The half marathon is my favorite distance to race. It is a challenging distance that requires significant training in order to be successful. But it does not take the devastating toll on the body that the marathon does. The half has the feel of a big race, unlike most 5K and 10K events.
There has been some discussion within the running community about the name “half marathon.” Several years ago a movement started to call it the “Pikermi.” Pikermi is a town in Greece roughly halfway between Marathon and Athens. According to legend, in 490 BC a messenger named Pheidippides ran the 26.2 miles from Marathon to Athens to deliver the message that the Greeks had defeated the Persians in the Battle of Marathon. This is where the marathon got its name and its distance. The idea behind renaming was that the term “half” somehow diminished the 13.1 mile distance. But the idea never caught on. More diminishing to the distance in my mind is the term “Mini Marathon” that seems to be popular in the Midwest.

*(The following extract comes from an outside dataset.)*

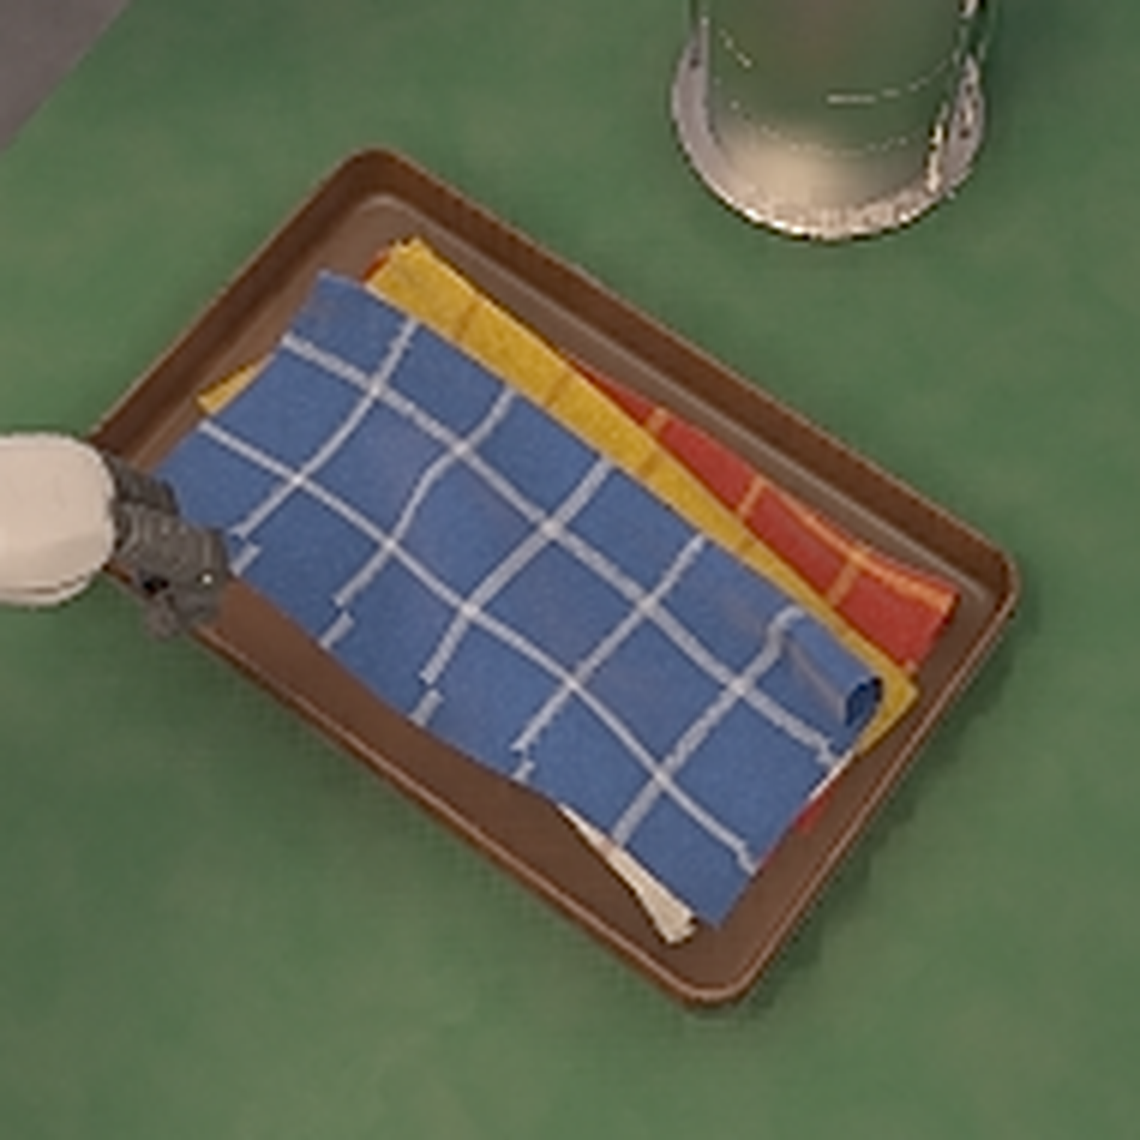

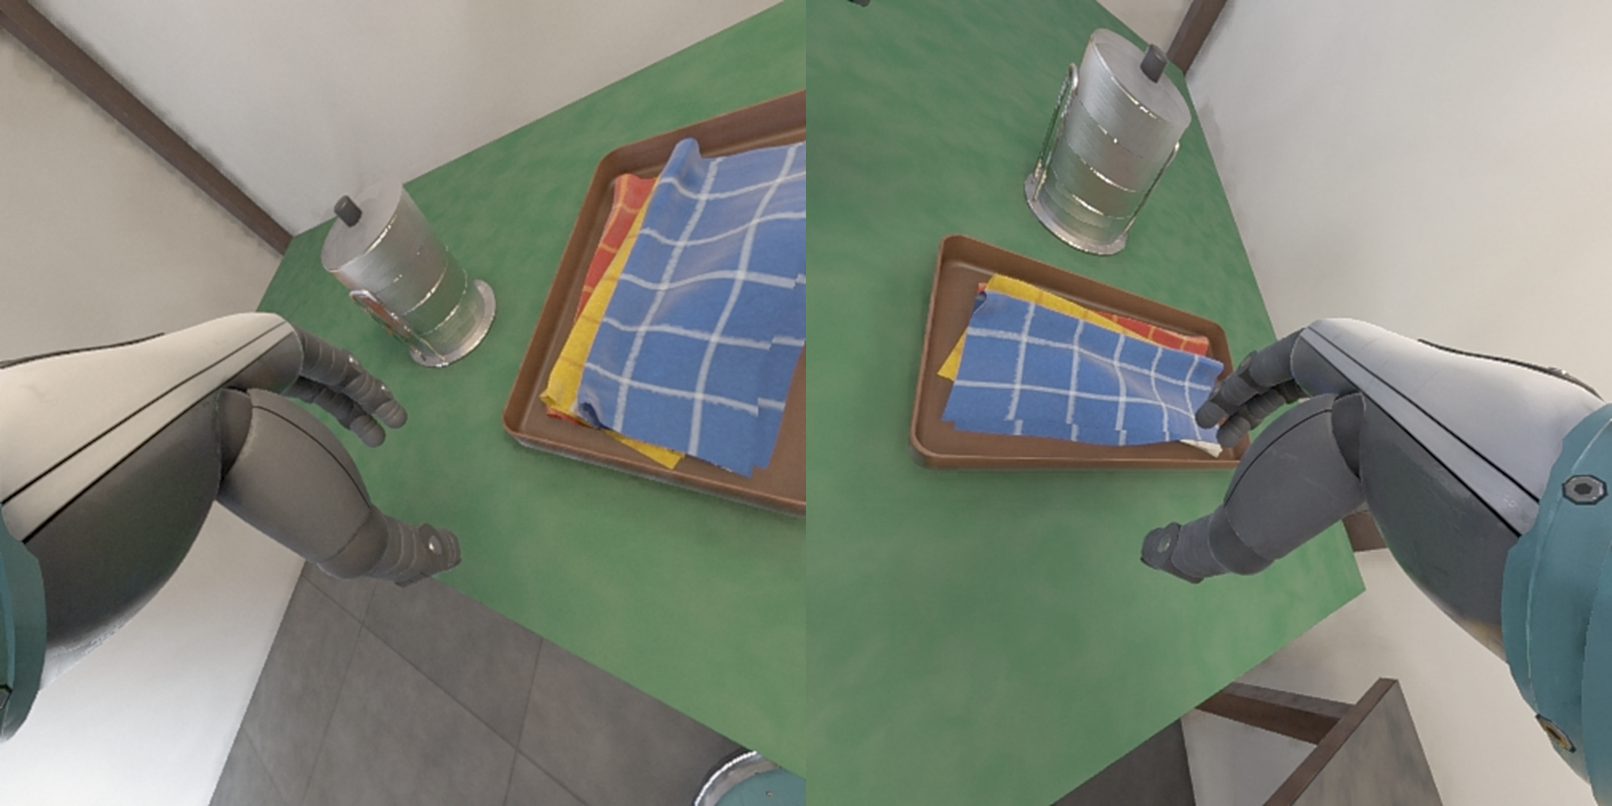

I ran my first half marathon in Detroit in 2008. It only took that one race to get me hooked. I’ve since run a total of 14 half marathons in Michigan, Ohio, Kentucky, Pennsylvania and Florida. Each was both challenging and fun in its own way. My favorite was the Big Hit Half Marathon in Louisville in 2013. The Big Hit begins outside of Louisville Slugger Field, home of the Louisville Bats. The Bats are a Triple-A affiliate of the Cincinnati Reds. The race winds through downtown Louisville then out to Churchill Downs, site of the Kentucky Derby. After returning downtown, runners enter the stadium and cross the finish line at home plate. In 2013 I crossed that line in one hour, 50 minutes and 54 seconds, my personal best.
I ran the half marathon distance yesterday, but it was not a race. It was a training run that completed my 8th week of training for the Chicago Marathon. I ran with Team World Vision on the very hilly section of Hines Drive that is our standard course. TWV provided water stations on the course that were staffed by friendly and encouraging volunteers. The weather was perfect for a long run. I completed the distance in 2 hours and 17 minutes, the same as my slowest ever half marathon race. Yet as a training run, at 10:29 per mile I was just 1 second off of my goal pace. It was a good run.
Today is my one planned rest day of the week. And I need it. I’m tired and I’m sore. The week ahead is a slight but planned step back. 24 total miles, with the longest run only 10. The the real work begins.